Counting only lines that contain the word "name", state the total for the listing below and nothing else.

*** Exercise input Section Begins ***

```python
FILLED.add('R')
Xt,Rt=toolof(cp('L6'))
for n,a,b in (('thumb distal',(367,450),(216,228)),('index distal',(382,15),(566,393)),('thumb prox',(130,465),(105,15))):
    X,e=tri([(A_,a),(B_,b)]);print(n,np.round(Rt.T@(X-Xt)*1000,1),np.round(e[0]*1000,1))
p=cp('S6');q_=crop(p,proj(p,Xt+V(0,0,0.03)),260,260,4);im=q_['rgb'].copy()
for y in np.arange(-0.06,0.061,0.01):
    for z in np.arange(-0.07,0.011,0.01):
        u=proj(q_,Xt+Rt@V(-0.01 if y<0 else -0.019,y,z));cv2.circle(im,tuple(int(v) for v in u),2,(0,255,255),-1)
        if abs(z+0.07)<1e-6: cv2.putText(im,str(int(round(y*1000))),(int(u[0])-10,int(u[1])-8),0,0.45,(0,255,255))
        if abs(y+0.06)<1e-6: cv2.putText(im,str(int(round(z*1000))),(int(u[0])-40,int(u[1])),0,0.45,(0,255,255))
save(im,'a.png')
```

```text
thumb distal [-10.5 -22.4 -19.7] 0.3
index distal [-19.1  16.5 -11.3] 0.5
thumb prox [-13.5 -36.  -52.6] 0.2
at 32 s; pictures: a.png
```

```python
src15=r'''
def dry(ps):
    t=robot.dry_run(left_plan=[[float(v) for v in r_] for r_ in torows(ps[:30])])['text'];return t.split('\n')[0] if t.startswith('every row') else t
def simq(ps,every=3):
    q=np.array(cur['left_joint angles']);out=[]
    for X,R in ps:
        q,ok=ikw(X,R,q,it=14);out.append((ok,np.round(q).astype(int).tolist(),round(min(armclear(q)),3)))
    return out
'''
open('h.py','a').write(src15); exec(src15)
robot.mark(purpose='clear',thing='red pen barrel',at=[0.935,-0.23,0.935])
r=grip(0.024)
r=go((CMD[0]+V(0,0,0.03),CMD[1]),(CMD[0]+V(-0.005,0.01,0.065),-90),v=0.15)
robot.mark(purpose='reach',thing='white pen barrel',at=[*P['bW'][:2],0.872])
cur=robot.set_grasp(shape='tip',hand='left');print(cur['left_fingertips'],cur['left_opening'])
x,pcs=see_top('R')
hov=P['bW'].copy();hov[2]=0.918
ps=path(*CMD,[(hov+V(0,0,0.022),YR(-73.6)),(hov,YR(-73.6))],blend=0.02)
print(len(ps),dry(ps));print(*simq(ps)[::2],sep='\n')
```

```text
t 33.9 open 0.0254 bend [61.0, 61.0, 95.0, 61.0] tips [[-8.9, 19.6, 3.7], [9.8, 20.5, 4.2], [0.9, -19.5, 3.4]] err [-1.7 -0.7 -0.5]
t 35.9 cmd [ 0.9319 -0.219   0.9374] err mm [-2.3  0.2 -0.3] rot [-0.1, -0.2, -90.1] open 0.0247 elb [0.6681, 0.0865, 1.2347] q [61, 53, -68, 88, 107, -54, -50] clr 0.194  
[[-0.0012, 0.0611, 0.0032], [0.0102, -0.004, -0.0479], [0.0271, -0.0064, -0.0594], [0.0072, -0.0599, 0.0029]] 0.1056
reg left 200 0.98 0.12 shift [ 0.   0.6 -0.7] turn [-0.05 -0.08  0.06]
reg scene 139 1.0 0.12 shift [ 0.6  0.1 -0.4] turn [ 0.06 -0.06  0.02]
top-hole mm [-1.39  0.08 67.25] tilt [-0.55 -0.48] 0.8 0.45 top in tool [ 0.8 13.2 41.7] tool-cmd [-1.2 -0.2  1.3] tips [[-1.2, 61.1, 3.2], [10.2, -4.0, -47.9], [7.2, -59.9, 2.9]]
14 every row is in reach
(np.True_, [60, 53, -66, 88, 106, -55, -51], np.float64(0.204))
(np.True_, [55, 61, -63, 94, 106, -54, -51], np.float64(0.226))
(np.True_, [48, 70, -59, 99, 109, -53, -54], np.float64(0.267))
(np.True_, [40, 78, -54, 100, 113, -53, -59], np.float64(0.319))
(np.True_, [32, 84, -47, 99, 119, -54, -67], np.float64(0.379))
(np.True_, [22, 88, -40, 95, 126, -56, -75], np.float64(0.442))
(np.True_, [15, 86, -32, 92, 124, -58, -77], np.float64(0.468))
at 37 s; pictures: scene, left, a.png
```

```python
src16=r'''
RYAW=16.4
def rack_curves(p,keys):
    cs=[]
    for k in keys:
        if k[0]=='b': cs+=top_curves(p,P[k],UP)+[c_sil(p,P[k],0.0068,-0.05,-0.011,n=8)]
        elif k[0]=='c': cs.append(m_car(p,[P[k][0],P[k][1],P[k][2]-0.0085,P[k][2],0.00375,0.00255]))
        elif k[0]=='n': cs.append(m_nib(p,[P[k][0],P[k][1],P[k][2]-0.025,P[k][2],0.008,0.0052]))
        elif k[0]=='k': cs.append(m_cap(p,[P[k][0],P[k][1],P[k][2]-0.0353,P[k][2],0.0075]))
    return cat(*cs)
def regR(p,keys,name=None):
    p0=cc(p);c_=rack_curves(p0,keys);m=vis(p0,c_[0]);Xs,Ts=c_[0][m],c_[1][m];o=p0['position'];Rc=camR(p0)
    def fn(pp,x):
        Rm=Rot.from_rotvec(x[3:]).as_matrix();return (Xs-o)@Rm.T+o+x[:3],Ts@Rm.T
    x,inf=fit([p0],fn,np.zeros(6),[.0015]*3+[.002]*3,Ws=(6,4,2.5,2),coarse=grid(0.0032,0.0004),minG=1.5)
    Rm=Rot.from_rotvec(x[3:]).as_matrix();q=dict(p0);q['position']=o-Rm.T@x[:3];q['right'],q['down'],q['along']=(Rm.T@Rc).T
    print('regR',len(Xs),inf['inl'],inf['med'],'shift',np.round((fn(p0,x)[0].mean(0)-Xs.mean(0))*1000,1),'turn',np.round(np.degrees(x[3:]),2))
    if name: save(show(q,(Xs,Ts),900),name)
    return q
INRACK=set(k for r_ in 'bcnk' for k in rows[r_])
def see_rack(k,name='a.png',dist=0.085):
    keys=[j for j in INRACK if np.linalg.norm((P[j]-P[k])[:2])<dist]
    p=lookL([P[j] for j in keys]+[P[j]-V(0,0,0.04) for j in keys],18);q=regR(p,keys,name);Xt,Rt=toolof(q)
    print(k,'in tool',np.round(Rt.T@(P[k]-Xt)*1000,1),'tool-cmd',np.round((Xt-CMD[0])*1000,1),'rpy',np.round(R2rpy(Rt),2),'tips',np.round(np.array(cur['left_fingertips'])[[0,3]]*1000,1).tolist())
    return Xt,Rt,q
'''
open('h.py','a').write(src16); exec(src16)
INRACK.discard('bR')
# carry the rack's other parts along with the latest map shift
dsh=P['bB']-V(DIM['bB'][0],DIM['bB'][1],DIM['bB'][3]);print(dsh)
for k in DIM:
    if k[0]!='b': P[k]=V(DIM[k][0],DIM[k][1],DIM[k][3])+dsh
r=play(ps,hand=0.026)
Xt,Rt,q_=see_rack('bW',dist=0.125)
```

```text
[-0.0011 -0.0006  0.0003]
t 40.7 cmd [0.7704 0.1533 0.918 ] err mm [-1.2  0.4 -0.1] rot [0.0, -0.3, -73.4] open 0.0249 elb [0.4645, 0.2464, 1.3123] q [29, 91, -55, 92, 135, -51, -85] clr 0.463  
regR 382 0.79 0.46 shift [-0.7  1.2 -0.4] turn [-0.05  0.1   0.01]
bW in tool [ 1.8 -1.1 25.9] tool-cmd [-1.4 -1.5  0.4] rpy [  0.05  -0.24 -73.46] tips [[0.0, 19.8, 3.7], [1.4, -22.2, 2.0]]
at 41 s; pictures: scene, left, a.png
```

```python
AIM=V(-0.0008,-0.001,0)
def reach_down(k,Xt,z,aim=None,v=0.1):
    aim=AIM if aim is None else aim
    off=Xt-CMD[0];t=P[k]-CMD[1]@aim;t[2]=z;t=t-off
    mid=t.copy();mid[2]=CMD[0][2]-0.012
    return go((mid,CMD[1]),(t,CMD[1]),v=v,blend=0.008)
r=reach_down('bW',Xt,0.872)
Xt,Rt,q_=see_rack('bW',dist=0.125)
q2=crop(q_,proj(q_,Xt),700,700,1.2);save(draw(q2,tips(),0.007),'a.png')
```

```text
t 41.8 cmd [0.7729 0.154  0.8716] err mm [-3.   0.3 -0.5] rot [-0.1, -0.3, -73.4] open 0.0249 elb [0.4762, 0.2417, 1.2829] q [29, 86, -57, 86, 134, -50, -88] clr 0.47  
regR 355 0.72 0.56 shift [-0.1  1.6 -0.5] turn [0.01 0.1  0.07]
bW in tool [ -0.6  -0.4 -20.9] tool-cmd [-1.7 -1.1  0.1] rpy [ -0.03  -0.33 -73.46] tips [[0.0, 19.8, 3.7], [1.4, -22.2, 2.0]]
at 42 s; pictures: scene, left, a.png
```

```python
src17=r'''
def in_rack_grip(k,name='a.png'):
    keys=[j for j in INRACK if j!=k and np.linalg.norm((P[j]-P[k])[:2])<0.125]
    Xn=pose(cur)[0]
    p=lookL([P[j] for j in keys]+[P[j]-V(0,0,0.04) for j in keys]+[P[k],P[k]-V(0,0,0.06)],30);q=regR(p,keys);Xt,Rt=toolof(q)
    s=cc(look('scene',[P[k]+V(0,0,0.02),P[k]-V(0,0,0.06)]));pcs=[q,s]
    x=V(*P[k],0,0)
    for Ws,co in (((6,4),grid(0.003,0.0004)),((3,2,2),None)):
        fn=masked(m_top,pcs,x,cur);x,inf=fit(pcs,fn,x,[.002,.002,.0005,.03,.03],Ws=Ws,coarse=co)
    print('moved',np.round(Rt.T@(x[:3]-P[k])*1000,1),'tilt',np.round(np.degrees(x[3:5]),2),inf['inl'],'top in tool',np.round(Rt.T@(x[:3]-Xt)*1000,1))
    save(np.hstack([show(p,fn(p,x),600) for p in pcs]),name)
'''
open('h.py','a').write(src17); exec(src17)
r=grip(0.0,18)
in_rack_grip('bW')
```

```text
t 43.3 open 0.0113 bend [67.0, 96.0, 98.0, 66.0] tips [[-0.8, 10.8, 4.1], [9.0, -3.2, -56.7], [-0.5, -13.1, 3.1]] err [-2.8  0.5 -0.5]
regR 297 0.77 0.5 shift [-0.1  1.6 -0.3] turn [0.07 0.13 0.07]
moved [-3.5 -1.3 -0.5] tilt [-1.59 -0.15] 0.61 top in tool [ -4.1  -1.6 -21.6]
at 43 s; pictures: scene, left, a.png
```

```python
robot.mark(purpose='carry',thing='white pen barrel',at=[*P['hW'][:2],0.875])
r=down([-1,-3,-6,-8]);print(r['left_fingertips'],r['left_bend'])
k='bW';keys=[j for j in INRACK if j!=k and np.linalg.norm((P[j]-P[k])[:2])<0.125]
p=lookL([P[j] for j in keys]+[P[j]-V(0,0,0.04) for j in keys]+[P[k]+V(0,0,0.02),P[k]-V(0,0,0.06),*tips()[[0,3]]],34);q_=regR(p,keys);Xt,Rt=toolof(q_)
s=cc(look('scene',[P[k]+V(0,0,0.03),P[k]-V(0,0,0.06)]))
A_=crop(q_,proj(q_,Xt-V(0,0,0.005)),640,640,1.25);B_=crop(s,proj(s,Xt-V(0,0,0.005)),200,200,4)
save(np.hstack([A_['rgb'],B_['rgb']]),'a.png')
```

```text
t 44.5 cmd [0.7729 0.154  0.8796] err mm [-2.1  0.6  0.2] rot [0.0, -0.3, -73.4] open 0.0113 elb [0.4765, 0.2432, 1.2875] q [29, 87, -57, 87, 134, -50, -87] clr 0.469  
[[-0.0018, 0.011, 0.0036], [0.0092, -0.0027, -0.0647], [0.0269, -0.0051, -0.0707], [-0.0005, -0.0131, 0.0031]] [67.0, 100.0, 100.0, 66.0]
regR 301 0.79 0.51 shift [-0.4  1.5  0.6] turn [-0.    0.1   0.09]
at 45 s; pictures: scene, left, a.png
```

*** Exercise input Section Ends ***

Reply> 6